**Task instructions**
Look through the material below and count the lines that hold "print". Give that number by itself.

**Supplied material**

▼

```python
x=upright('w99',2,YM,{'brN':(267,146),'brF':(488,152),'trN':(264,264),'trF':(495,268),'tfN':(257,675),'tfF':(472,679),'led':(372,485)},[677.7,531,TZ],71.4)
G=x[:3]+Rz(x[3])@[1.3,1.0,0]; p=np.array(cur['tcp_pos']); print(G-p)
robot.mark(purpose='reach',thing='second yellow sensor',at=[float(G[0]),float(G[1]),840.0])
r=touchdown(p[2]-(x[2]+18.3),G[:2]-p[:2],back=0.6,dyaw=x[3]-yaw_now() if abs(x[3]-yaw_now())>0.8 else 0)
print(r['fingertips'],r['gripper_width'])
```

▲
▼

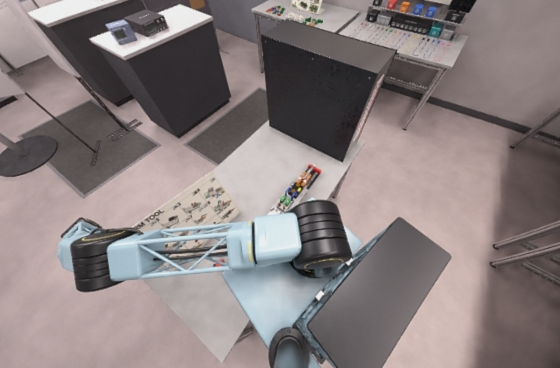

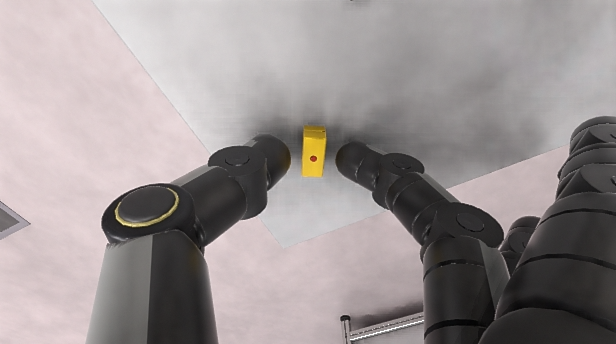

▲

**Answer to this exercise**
2